Imagine watching your baby develop normally, only to see those precious early skills and milestones slowly slip away. This is the heartbreaking reality for families affected by Rett syndrome.
It’s caused by a fault in a gene that’s critical for normal brain functioning. Symptoms start subtly, usually around six to 18 months after birth, and worsen over time, leading to severe physical and learning disability.
In 2009, Action Medical Research awarded over £180,000 to support the search for new treatments for this devastating condition.
Professor Sir Adrian Bird and his team at the Wellcome Trust Centre, at the University of Edinburgh, had previously generated early evidence that symptoms of Rett syndrome might be reversed if healthy gene function could be restored.
With Action funding, they took the next step. They used viral vectors – harmless viruses modified to carry healthy genes – to deliver a corrected version of the faulty gene into brain cells, and showed that this could successfully reverse Rett symptoms in the laboratory.
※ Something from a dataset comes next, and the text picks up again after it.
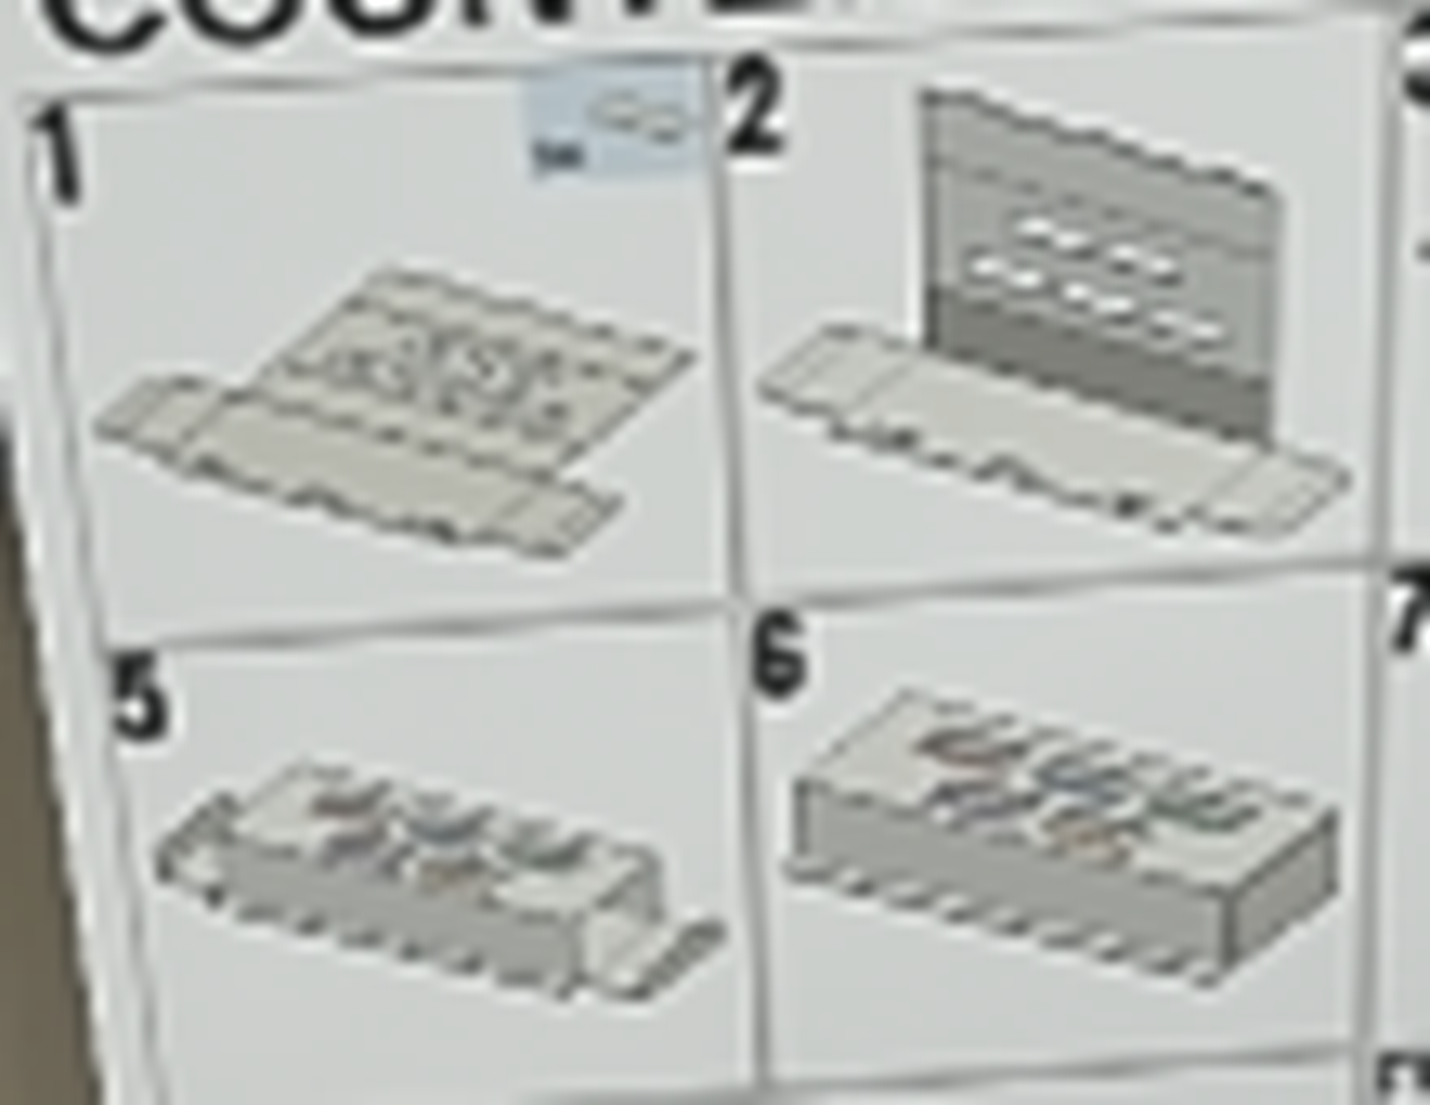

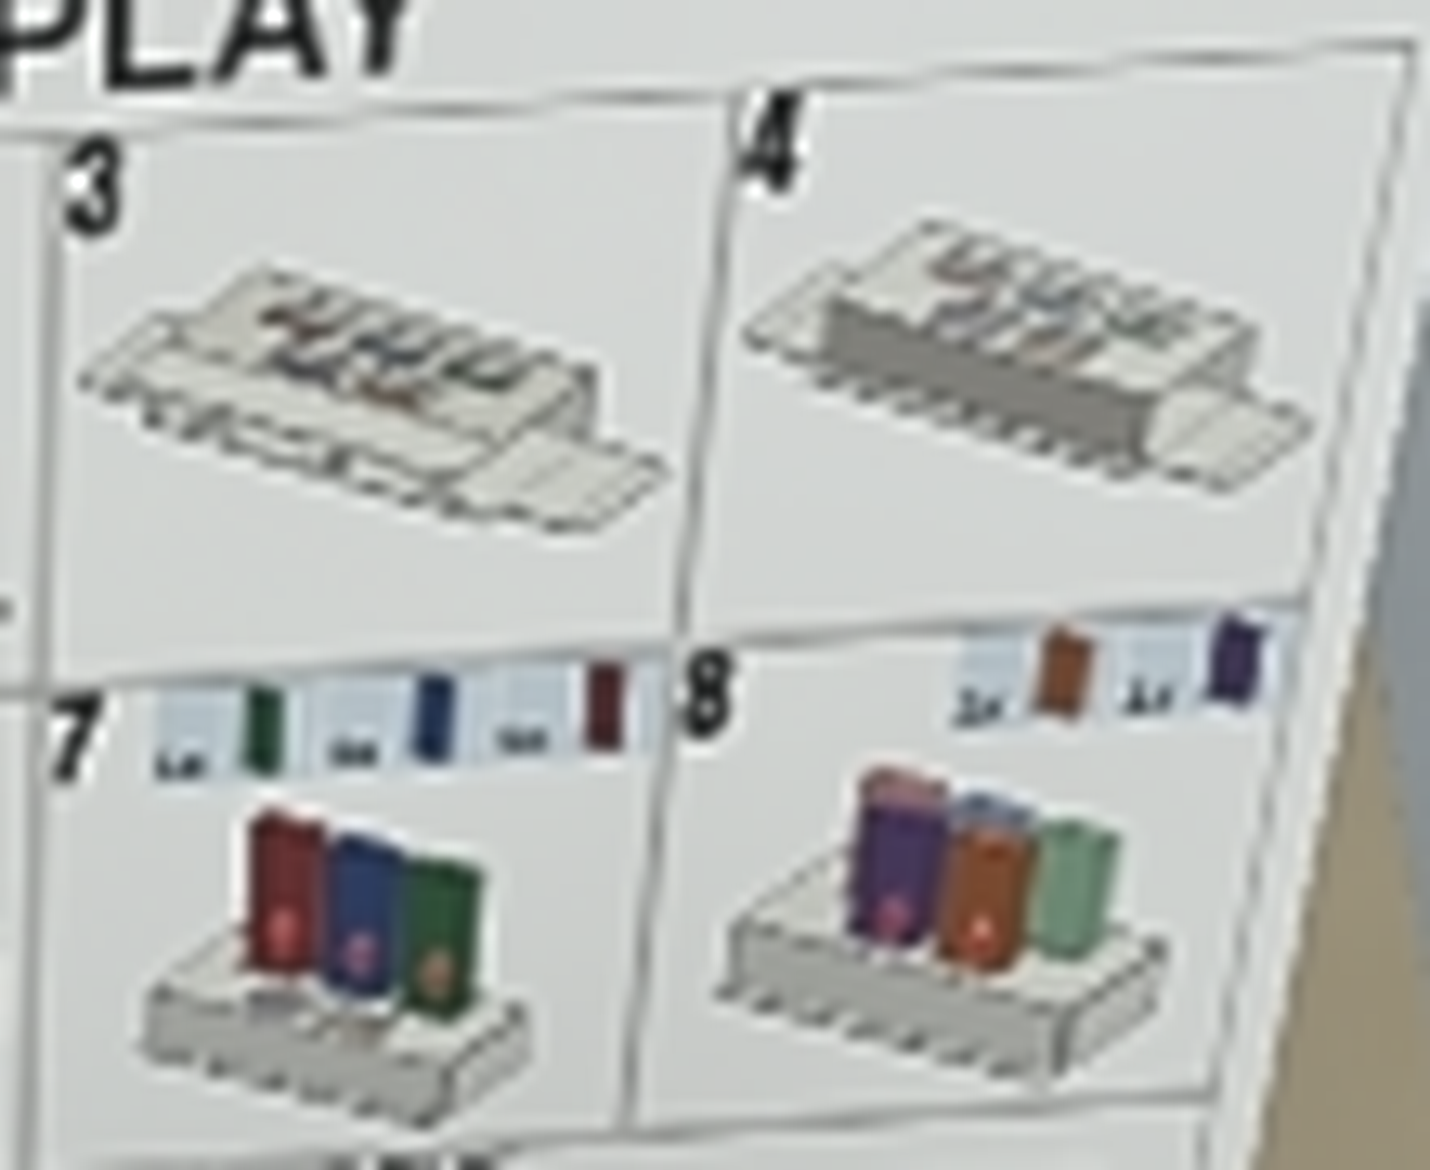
In collaboration with researchers in the US, they then showed that injection of their vector into the bloodstream could give more effective results.
This work, published in 2013, generated initial proof of principle that gene therapy held promise to treat, and potentially even cure, Rett syndrome. It also laid the foundations for further advances, including a ‘mini-gene’ approach that was also effective and easier to deliver.
Excitingly, the first clinical trials of gene therapies in patients were launched in 2023 in the US and Canada and have since started recruitment in the UK. One of these has adopted the mini-gene approach pioneered by the Edinburgh team. Initial trial results show promise, bringing the possibility of life-changing treatment closer than ever before.
Action played a part in developing the story towards clinical trials, for which the charity deserves significant credit”
Helping children like Mollie
For families like Mollie’s, pictured below, gene therapy for Rett syndrome can’t come soon enough. “Seeing Mollie where she is now, just being able to regain basic skills would be huge," says her dad, Mark. ”We see glimpses of her personality and it just feels that Mollie is stuck in a glass cage, waiting to get out.”
”We know equally that some families have been waiting much longer than us – and unfortunately there are many children who have been lost along this journey. There is now a huge amount of hope.”